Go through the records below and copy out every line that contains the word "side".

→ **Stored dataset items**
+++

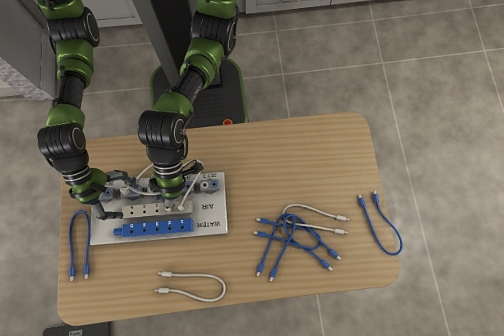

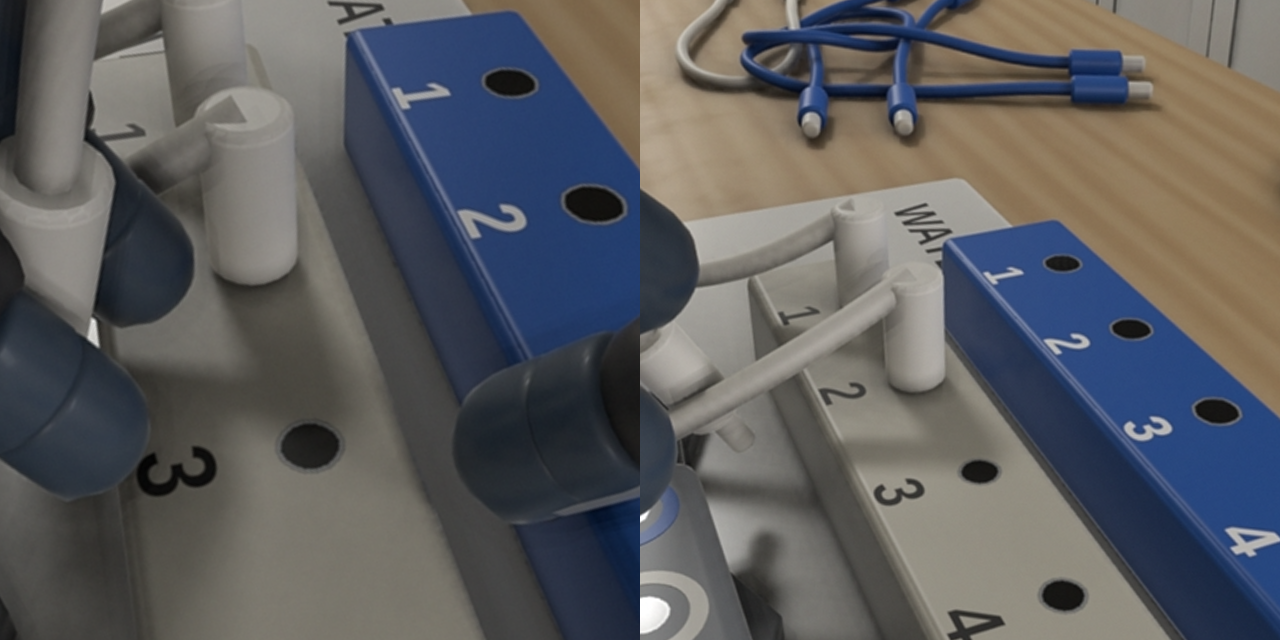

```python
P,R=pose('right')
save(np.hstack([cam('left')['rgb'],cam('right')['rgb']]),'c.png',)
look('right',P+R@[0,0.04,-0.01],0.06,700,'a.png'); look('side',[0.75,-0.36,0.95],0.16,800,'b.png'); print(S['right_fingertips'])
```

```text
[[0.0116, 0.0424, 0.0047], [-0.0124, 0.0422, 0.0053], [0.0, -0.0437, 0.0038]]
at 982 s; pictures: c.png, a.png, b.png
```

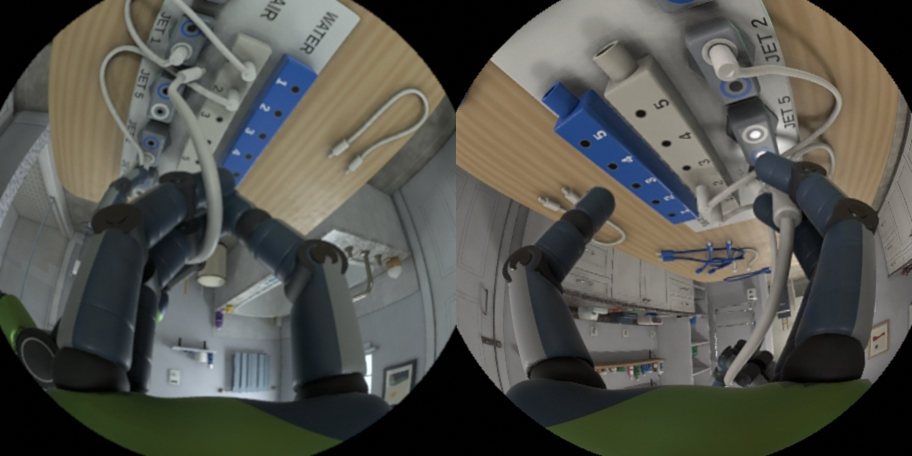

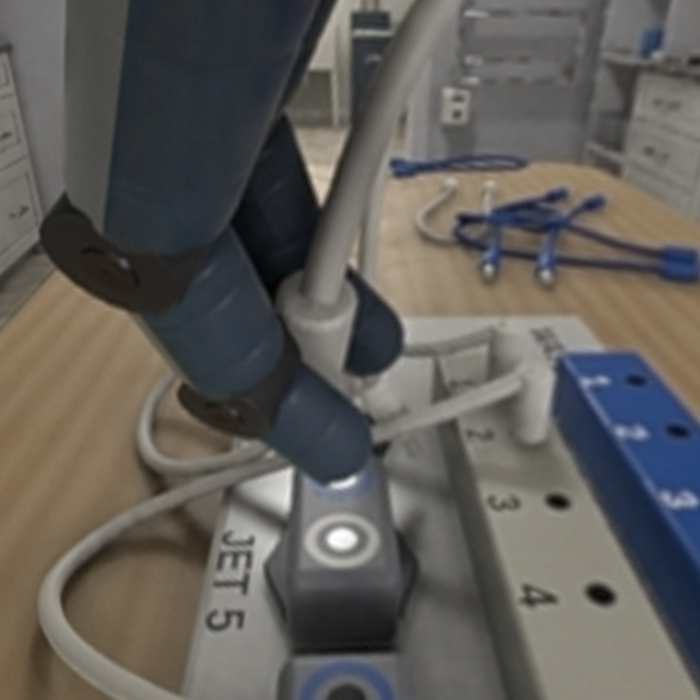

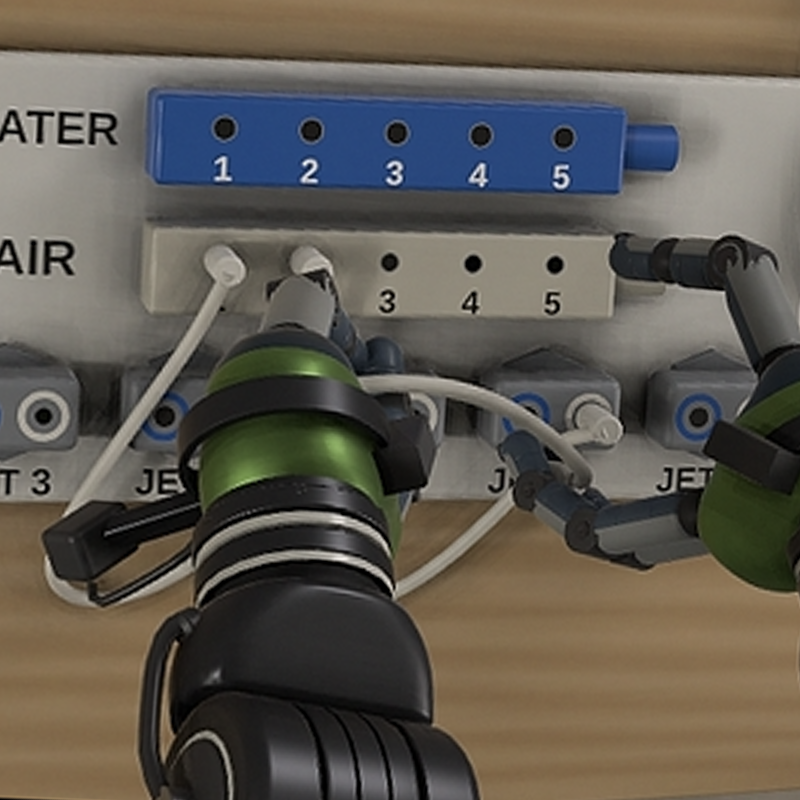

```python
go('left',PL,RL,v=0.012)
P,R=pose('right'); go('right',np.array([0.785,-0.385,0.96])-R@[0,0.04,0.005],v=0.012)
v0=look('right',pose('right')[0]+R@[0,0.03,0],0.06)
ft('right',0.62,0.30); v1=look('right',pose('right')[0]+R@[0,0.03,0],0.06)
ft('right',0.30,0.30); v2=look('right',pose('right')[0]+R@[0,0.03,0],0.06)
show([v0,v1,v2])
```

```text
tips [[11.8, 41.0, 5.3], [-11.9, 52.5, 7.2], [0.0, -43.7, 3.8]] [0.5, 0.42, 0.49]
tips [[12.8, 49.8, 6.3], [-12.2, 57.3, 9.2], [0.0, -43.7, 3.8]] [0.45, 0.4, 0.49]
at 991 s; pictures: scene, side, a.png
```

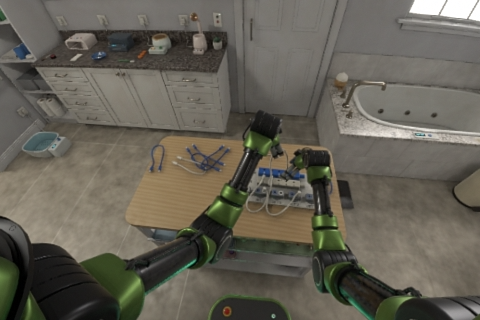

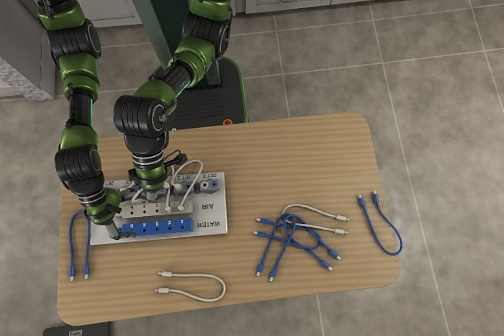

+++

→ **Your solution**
look('right',P+R@[0,0.04,-0.01],0.06,700,'a.png'); look('side',[0.75,-0.36,0.95],0.16,800,'b.png'); print(S['right_fingertips'])
at 991 s; pictures: scene, side, a.png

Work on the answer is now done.